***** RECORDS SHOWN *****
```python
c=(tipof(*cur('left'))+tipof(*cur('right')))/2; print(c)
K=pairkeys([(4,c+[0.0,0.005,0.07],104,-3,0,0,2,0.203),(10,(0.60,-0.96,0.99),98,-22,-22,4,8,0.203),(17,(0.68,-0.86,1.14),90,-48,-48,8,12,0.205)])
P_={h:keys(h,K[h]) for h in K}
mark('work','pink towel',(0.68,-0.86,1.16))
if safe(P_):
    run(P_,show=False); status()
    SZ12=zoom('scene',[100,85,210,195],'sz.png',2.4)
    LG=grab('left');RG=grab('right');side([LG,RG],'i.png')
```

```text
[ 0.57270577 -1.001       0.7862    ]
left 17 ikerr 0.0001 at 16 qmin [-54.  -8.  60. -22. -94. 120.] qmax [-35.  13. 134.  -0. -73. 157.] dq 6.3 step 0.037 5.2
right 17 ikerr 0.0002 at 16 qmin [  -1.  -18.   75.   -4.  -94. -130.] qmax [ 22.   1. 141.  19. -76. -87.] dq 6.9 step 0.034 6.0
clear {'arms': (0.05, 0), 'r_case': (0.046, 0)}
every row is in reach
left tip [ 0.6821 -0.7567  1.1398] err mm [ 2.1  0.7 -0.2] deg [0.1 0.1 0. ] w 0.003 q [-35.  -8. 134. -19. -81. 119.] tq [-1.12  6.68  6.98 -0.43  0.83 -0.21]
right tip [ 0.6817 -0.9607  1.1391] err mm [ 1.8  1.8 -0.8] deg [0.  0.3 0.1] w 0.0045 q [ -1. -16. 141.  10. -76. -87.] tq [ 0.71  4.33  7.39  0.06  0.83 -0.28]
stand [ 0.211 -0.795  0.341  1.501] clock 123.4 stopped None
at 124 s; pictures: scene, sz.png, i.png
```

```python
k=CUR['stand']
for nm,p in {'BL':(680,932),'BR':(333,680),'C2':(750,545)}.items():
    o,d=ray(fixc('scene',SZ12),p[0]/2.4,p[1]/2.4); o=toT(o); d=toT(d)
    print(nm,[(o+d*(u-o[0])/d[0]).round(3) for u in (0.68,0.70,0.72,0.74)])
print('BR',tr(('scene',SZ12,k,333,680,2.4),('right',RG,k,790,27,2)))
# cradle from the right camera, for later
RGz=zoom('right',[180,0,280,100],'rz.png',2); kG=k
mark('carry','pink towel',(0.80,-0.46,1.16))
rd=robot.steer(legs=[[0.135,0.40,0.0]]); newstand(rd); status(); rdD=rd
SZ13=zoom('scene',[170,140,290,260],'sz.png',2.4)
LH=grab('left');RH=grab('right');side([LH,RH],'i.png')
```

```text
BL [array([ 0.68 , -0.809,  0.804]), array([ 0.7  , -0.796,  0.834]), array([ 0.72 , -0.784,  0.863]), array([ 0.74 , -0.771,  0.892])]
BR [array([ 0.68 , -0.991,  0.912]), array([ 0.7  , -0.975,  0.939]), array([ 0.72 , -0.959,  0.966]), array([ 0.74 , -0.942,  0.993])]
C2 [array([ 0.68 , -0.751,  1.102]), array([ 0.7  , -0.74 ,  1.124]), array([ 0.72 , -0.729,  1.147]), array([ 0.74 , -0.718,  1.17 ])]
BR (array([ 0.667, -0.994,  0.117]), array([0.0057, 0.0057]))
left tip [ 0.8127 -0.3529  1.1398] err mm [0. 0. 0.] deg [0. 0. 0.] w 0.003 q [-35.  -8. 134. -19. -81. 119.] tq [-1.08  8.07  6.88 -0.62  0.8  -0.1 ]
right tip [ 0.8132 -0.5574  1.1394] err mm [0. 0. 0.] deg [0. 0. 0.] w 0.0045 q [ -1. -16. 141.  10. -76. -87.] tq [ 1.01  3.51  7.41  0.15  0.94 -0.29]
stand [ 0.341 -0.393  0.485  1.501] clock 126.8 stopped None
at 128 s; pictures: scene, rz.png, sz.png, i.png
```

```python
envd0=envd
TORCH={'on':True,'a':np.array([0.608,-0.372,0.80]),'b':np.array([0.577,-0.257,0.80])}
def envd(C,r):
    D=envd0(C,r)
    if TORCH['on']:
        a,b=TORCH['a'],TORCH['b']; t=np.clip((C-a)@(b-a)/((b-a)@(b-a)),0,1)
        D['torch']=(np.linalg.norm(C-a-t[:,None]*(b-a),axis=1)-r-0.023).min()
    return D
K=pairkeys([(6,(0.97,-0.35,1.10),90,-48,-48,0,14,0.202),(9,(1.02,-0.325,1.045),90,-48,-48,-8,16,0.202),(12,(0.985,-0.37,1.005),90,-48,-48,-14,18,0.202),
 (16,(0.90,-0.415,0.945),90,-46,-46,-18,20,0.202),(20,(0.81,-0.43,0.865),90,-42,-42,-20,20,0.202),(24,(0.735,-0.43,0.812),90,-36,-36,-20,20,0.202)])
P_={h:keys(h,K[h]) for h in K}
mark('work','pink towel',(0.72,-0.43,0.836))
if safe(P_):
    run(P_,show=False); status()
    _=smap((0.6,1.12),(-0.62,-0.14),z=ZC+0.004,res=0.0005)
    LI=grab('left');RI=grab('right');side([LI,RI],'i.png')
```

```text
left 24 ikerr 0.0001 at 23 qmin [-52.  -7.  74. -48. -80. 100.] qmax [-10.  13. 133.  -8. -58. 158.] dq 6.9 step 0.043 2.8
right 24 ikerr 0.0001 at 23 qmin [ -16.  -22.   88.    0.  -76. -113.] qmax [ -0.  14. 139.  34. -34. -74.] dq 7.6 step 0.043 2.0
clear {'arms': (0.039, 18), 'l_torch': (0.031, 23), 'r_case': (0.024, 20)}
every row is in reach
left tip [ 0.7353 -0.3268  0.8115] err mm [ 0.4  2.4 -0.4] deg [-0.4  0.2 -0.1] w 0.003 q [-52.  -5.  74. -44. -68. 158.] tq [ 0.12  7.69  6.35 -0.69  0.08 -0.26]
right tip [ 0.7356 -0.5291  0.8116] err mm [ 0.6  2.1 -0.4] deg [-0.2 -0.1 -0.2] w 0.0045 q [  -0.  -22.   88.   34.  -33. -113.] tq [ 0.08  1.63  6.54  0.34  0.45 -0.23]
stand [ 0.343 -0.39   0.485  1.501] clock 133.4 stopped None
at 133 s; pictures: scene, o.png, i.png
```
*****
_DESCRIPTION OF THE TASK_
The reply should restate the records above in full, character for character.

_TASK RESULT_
```python
c=(tipof(*cur('left'))+tipof(*cur('right')))/2; print(c)
K=pairkeys([(4,c+[0.0,0.005,0.07],104,-3,0,0,2,0.203),(10,(0.60,-0.96,0.99),98,-22,-22,4,8,0.203),(17,(0.68,-0.86,1.14),90,-48,-48,8,12,0.205)])
P_={h:keys(h,K[h]) for h in K}
mark('work','pink towel',(0.68,-0.86,1.16))
if safe(P_):
    run(P_,show=False); status()
    SZ12=zoom('scene',[100,85,210,195],'sz.png',2.4)
    LG=grab('left');RG=grab('right');side([LG,RG],'i.png')
```

```text
[ 0.57270577 -1.001       0.7862    ]
left 17 ikerr 0.0001 at 16 qmin [-54.  -8.  60. -22. -94. 120.] qmax [-35.  13. 134.  -0. -73. 157.] dq 6.3 step 0.037 5.2
right 17 ikerr 0.0002 at 16 qmin [  -1.  -18.   75.   -4.  -94. -130.] qmax [ 22.   1. 141.  19. -76. -87.] dq 6.9 step 0.034 6.0
clear {'arms': (0.05, 0), 'r_case': (0.046, 0)}
every row is in reach
left tip [ 0.6821 -0.7567  1.1398] err mm [ 2.1  0.7 -0.2] deg [0.1 0.1 0. ] w 0.003 q [-35.  -8. 134. -19. -81. 119.] tq [-1.12  6.68  6.98 -0.43  0.83 -0.21]
right tip [ 0.6817 -0.9607  1.1391] err mm [ 1.8  1.8 -0.8] deg [0.  0.3 0.1] w 0.0045 q [ -1. -16. 141.  10. -76. -87.] tq [ 0.71  4.33  7.39  0.06  0.83 -0.28]
stand [ 0.211 -0.795  0.341  1.501] clock 123.4 stopped None
at 124 s; pictures: scene, sz.png, i.png
```

```python
k=CUR['stand']
for nm,p in {'BL':(680,932),'BR':(333,680),'C2':(750,545)}.items():
    o,d=ray(fixc('scene',SZ12),p[0]/2.4,p[1]/2.4); o=toT(o); d=toT(d)
    print(nm,[(o+d*(u-o[0])/d[0]).round(3) for u in (0.68,0.70,0.72,0.74)])
print('BR',tr(('scene',SZ12,k,333,680,2.4),('right',RG,k,790,27,2)))
# cradle from the right camera, for later
RGz=zoom('right',[180,0,280,100],'rz.png',2); kG=k
mark('carry','pink towel',(0.80,-0.46,1.16))
rd=robot.steer(legs=[[0.135,0.40,0.0]]); newstand(rd); status(); rdD=rd
SZ13=zoom('scene',[170,140,290,260],'sz.png',2.4)
LH=grab('left');RH=grab('right');side([LH,RH],'i.png')
```

```text
BL [array([ 0.68 , -0.809,  0.804]), array([ 0.7  , -0.796,  0.834]), array([ 0.72 , -0.784,  0.863]), array([ 0.74 , -0.771,  0.892])]
BR [array([ 0.68 , -0.991,  0.912]), array([ 0.7  , -0.975,  0.939]), array([ 0.72 , -0.959,  0.966]), array([ 0.74 , -0.942,  0.993])]
C2 [array([ 0.68 , -0.751,  1.102]), array([ 0.7  , -0.74 ,  1.124]), array([ 0.72 , -0.729,  1.147]), array([ 0.74 , -0.718,  1.17 ])]
BR (array([ 0.667, -0.994,  0.117]), array([0.0057, 0.0057]))
left tip [ 0.8127 -0.3529  1.1398] err mm [0. 0. 0.] deg [0. 0. 0.] w 0.003 q [-35.  -8. 134. -19. -81. 119.] tq [-1.08  8.07  6.88 -0.62  0.8  -0.1 ]
right tip [ 0.8132 -0.5574  1.1394] err mm [0. 0. 0.] deg [0. 0. 0.] w 0.0045 q [ -1. -16. 141.  10. -76. -87.] tq [ 1.01  3.51  7.41  0.15  0.94 -0.29]
stand [ 0.341 -0.393  0.485  1.501] clock 126.8 stopped None
at 128 s; pictures: scene, rz.png, sz.png, i.png
```

```python
envd0=envd
TORCH={'on':True,'a':np.array([0.608,-0.372,0.80]),'b':np.array([0.577,-0.257,0.80])}
def envd(C,r):
    D=envd0(C,r)
    if TORCH['on']:
        a,b=TORCH['a'],TORCH['b']; t=np.clip((C-a)@(b-a)/((b-a)@(b-a)),0,1)
        D['torch']=(np.linalg.norm(C-a-t[:,None]*(b-a),axis=1)-r-0.023).min()
    return D
K=pairkeys([(6,(0.97,-0.35,1.10),90,-48,-48,0,14,0.202),(9,(1.02,-0.325,1.045),90,-48,-48,-8,16,0.202),(12,(0.985,-0.37,1.005),90,-48,-48,-14,18,0.202),
 (16,(0.90,-0.415,0.945),90,-46,-46,-18,20,0.202),(20,(0.81,-0.43,0.865),90,-42,-42,-20,20,0.202),(24,(0.735,-0.43,0.812),90,-36,-36,-20,20,0.202)])
P_={h:keys(h,K[h]) for h in K}
mark('work','pink towel',(0.72,-0.43,0.836))
if safe(P_):
    run(P_,show=False); status()
    _=smap((0.6,1.12),(-0.62,-0.14),z=ZC+0.004,res=0.0005)
    LI=grab('left');RI=grab('right');side([LI,RI],'i.png')
```

```text
left 24 ikerr 0.0001 at 23 qmin [-52.  -7.  74. -48. -80. 100.] qmax [-10.  13. 133.  -8. -58. 158.] dq 6.9 step 0.043 2.8
right 24 ikerr 0.0001 at 23 qmin [ -16.  -22.   88.    0.  -76. -113.] qmax [ -0.  14. 139.  34. -34. -74.] dq 7.6 step 0.043 2.0
clear {'arms': (0.039, 18), 'l_torch': (0.031, 23), 'r_case': (0.024, 20)}
every row is in reach
left tip [ 0.7353 -0.3268  0.8115] err mm [ 0.4  2.4 -0.4] deg [-0.4  0.2 -0.1] w 0.003 q [-52.  -5.  74. -44. -68. 158.] tq [ 0.12  7.69  6.35 -0.69  0.08 -0.26]
right tip [ 0.7356 -0.5291  0.8116] err mm [ 0.6  2.1 -0.4] deg [-0.2 -0.1 -0.2] w 0.0045 q [  -0.  -22.   88.   34.  -33. -113.] tq [ 0.08  1.63  6.54  0.34  0.45 -0.23]
stand [ 0.343 -0.39   0.485  1.501] clock 133.4 stopped None
at 133 s; pictures: scene, o.png, i.png
```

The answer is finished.